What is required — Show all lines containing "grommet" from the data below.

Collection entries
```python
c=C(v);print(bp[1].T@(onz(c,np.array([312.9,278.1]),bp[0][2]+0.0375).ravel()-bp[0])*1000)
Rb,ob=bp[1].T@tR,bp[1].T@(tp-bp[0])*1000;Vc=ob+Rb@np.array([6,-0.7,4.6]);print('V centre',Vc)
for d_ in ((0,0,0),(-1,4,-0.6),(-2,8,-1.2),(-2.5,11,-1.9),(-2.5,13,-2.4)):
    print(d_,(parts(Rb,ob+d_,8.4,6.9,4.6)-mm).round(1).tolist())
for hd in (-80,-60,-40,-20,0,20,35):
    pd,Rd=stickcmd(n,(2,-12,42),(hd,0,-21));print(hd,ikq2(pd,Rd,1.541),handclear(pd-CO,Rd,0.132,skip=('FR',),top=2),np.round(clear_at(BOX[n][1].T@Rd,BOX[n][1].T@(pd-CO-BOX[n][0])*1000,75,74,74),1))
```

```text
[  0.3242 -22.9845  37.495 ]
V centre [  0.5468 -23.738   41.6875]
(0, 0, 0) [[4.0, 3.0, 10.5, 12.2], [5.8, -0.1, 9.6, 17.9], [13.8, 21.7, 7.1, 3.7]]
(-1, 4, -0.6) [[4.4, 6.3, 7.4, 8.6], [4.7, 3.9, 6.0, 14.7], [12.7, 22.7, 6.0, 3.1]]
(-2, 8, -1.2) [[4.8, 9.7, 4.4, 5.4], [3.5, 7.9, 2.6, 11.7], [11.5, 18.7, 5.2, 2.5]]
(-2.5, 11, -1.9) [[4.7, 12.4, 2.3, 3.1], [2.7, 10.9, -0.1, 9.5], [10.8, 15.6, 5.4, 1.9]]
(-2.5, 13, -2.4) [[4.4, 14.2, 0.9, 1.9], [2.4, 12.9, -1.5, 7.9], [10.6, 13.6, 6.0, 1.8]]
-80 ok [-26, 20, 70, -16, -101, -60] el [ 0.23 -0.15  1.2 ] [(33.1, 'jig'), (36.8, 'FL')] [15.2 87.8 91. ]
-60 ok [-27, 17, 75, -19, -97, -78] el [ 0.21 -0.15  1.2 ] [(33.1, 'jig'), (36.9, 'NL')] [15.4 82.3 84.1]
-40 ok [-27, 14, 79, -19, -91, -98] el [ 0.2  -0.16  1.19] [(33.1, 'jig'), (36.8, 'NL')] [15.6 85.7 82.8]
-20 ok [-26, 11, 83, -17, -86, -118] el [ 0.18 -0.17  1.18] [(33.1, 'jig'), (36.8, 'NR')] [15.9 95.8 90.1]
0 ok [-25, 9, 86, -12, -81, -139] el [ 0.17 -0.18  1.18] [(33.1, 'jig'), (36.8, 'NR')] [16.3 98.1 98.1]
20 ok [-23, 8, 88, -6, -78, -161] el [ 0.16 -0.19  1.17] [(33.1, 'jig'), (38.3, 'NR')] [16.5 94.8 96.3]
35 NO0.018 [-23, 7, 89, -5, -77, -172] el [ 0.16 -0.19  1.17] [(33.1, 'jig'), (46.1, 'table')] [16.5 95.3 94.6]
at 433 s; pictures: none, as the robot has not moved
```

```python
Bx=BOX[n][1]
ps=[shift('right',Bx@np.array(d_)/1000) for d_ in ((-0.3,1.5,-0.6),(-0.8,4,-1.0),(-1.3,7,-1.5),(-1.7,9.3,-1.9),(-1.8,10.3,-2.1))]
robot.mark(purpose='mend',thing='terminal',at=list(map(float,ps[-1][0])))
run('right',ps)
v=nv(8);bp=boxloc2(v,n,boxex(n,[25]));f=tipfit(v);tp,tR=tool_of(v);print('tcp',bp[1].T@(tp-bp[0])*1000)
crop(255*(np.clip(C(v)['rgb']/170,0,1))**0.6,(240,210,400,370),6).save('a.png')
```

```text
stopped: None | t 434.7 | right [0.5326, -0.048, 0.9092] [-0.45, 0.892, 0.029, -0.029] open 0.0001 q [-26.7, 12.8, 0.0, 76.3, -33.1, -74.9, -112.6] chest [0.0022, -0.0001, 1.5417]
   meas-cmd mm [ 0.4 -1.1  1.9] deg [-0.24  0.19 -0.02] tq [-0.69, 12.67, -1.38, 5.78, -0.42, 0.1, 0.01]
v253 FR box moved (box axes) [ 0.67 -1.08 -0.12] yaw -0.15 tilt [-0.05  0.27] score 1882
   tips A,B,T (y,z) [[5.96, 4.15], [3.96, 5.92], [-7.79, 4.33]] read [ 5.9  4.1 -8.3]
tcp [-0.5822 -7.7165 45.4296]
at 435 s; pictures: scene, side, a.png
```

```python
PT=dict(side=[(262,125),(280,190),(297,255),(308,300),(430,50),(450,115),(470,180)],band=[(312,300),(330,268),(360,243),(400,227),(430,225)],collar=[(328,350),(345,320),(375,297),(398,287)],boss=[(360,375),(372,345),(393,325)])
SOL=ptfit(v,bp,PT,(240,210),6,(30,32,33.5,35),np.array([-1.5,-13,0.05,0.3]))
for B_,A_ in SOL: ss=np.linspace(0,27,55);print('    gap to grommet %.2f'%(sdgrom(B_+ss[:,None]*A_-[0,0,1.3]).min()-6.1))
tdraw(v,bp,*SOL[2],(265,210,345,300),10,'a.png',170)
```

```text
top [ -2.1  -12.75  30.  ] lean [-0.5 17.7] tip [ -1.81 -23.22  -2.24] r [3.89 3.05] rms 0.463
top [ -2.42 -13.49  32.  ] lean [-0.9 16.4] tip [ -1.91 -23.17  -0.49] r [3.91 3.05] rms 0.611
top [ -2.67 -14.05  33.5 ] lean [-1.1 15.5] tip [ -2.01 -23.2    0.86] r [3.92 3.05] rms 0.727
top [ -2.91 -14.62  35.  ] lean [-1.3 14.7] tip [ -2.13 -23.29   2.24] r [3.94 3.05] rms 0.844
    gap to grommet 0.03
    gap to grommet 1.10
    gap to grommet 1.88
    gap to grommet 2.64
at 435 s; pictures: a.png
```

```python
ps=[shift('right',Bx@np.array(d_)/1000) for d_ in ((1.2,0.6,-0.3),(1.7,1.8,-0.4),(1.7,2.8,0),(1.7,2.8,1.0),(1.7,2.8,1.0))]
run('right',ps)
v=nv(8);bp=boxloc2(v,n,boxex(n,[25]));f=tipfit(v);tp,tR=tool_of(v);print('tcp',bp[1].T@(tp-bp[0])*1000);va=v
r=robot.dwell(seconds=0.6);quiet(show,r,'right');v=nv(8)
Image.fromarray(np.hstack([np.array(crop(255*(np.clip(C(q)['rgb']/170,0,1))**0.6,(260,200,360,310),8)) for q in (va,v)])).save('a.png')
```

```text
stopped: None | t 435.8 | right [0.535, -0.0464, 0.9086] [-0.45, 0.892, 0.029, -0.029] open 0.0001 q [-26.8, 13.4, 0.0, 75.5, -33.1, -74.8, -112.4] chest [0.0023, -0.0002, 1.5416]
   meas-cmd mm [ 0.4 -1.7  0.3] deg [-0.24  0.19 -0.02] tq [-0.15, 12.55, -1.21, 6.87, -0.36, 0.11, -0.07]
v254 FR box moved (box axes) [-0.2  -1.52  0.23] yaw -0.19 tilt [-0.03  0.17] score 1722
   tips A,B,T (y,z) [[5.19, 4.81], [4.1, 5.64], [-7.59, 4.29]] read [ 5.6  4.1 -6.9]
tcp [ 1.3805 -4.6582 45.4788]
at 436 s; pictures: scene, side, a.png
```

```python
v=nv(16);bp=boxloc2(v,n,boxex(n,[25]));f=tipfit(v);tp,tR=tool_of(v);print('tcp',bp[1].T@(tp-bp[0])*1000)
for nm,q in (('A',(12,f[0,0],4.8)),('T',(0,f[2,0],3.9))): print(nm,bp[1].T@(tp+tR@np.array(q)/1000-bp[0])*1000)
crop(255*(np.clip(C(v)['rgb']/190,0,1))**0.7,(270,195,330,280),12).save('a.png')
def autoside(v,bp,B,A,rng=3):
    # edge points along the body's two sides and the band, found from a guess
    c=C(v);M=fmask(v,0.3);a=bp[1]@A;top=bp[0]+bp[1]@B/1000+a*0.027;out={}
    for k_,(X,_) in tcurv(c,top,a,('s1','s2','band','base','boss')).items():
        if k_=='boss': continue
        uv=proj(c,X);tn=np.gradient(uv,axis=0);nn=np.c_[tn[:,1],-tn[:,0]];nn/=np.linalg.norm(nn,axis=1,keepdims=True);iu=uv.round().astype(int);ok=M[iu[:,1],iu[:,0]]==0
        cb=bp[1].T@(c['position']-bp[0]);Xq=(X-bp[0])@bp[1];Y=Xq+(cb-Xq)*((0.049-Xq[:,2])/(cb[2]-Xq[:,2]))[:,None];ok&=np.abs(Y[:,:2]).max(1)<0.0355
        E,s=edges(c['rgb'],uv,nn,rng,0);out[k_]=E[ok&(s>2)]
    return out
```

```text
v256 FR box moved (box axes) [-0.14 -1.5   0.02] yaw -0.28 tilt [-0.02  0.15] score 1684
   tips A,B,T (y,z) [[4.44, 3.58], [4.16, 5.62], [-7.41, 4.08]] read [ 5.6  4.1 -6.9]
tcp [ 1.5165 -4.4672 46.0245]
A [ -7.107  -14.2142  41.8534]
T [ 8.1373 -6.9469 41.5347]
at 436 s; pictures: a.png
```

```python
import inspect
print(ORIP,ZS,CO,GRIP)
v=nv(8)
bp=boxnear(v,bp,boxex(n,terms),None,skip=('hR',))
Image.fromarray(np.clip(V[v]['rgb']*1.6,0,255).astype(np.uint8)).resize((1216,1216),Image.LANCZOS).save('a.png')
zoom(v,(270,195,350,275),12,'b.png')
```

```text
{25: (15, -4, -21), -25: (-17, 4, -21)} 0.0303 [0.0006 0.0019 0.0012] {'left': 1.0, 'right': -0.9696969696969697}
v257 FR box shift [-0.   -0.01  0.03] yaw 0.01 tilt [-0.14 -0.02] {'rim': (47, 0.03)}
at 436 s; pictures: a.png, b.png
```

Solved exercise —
for B_,A_ in SOL: ss=np.linspace(0,27,55);print('    gap to grommet %.2f'%(sdgrom(B_+ss[:,None]*A_-[0,0,1.3]).min()-6.1))
    gap to grommet 0.03
    gap to grommet 1.10
    gap to grommet 1.88
    gap to grommet 2.64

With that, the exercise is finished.